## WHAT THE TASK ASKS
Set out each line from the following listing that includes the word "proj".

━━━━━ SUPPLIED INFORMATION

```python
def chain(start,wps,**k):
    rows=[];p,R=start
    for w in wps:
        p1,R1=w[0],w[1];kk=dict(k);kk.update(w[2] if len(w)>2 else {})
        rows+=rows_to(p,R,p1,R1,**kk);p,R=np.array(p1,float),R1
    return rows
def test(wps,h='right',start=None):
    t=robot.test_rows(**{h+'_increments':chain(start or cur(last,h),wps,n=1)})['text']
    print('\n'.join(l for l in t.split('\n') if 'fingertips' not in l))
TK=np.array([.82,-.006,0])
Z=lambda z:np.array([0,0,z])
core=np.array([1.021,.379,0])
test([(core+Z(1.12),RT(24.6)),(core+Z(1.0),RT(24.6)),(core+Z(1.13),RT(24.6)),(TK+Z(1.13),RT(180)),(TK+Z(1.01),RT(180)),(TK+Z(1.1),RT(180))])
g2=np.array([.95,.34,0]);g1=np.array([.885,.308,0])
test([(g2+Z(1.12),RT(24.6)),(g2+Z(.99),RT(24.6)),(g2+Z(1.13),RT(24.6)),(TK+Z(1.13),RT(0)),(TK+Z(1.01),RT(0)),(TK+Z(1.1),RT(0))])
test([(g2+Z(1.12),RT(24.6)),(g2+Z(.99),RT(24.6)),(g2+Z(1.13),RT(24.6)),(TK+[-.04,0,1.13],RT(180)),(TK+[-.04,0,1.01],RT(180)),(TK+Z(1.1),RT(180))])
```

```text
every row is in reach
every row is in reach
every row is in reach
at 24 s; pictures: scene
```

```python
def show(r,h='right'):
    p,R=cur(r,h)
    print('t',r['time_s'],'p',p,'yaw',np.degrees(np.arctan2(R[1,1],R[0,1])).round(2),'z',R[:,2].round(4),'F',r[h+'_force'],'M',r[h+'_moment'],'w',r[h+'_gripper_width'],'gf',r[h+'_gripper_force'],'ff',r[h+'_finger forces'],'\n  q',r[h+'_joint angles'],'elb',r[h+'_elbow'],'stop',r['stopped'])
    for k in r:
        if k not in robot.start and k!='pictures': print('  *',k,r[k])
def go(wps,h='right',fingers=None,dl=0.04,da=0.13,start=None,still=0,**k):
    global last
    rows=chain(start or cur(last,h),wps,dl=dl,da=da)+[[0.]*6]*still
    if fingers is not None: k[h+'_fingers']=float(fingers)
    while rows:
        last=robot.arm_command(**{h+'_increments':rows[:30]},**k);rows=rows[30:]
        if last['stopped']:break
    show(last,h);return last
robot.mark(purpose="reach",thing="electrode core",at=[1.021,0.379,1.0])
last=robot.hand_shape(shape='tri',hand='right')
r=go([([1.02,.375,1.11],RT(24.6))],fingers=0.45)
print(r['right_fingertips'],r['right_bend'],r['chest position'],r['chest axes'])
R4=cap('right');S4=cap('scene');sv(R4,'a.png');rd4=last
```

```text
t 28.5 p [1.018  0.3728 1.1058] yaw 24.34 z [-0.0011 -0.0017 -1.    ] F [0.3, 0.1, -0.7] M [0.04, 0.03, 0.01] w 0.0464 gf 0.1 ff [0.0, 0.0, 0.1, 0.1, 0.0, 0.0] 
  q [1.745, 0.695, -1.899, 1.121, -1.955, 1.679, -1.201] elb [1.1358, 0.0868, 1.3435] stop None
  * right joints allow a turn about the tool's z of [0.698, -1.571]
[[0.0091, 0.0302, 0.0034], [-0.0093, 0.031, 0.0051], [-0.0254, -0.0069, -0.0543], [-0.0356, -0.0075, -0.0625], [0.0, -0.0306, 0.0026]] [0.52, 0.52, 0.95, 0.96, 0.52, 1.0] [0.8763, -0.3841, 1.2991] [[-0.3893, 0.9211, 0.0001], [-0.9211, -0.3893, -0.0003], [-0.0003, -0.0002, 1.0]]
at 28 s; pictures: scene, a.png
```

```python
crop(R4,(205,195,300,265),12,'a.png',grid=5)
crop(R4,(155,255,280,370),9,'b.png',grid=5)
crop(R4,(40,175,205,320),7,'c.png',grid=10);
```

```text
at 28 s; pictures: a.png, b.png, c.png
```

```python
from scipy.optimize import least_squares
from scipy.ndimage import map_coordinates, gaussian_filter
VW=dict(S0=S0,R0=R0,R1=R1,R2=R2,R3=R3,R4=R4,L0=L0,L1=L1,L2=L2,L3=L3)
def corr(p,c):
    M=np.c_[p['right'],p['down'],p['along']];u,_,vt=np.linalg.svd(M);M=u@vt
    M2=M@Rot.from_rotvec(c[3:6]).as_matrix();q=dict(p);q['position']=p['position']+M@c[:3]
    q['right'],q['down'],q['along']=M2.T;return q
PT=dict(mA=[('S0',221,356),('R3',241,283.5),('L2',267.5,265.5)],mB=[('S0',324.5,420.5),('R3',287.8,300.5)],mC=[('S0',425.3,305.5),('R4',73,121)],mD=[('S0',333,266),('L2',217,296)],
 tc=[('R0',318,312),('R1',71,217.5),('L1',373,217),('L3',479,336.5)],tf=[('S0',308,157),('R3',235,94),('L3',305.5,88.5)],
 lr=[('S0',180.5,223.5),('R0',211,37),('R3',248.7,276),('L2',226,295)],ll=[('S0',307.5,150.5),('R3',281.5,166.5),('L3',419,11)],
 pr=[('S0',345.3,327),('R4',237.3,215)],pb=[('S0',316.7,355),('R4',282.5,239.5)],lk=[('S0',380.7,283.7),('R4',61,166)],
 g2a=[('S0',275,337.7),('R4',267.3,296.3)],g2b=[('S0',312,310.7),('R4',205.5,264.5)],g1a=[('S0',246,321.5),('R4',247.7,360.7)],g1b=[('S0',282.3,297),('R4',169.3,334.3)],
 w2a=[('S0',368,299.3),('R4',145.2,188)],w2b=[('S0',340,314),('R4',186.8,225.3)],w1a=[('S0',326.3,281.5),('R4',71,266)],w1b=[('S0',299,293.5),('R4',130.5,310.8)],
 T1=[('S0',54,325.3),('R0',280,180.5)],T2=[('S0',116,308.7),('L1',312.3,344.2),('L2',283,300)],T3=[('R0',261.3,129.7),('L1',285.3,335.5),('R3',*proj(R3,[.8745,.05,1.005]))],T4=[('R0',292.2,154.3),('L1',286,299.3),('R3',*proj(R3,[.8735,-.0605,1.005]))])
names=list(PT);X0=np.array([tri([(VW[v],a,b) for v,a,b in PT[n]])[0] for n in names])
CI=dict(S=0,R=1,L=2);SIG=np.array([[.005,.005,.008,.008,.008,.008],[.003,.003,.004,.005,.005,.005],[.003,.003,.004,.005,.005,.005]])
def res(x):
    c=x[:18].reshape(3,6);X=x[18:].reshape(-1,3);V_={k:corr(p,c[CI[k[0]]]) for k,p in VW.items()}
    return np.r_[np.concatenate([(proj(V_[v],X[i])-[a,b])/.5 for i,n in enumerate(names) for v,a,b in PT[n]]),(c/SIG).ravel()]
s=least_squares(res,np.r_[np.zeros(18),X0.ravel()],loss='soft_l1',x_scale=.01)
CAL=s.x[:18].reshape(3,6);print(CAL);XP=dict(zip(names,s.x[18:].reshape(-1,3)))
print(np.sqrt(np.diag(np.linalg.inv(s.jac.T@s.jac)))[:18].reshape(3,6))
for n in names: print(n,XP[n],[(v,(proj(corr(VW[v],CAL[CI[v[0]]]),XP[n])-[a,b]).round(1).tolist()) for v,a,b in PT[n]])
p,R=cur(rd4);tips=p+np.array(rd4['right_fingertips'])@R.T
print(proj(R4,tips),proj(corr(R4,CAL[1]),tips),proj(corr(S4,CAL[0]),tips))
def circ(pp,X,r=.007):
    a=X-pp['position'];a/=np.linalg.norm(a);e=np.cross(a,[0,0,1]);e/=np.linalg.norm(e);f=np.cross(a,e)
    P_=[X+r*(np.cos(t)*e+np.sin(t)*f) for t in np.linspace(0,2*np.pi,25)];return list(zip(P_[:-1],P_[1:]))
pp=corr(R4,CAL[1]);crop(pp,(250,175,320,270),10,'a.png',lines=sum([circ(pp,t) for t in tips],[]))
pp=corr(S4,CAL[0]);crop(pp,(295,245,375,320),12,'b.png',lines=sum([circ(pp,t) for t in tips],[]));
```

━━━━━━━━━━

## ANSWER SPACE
 T1=[('S0',54,325.3),('R0',280,180.5)],T2=[('S0',116,308.7),('L1',312.3,344.2),('L2',283,300)],T3=[('R0',261.3,129.7),('L1',285.3,335.5),('R3',*proj(R3,[.8745,.05,1.005]))],T4=[('R0',292.2,154.3),('L1',286,299.3),('R3',*proj(R3,[.8735,-.0605,1.005]))])
    return np.r_[np.concatenate([(proj(V_[v],X[i])-[a,b])/.5 for i,n in enumerate(names) for v,a,b in PT[n]]),(c/SIG).ravel()]
for n in names: print(n,XP[n],[(v,(proj(corr(VW[v],CAL[CI[v[0]]]),XP[n])-[a,b]).round(1).tolist()) for v,a,b in PT[n]])
print(proj(R4,tips),proj(corr(R4,CAL[1]),tips),proj(corr(S4,CAL[0]),tips))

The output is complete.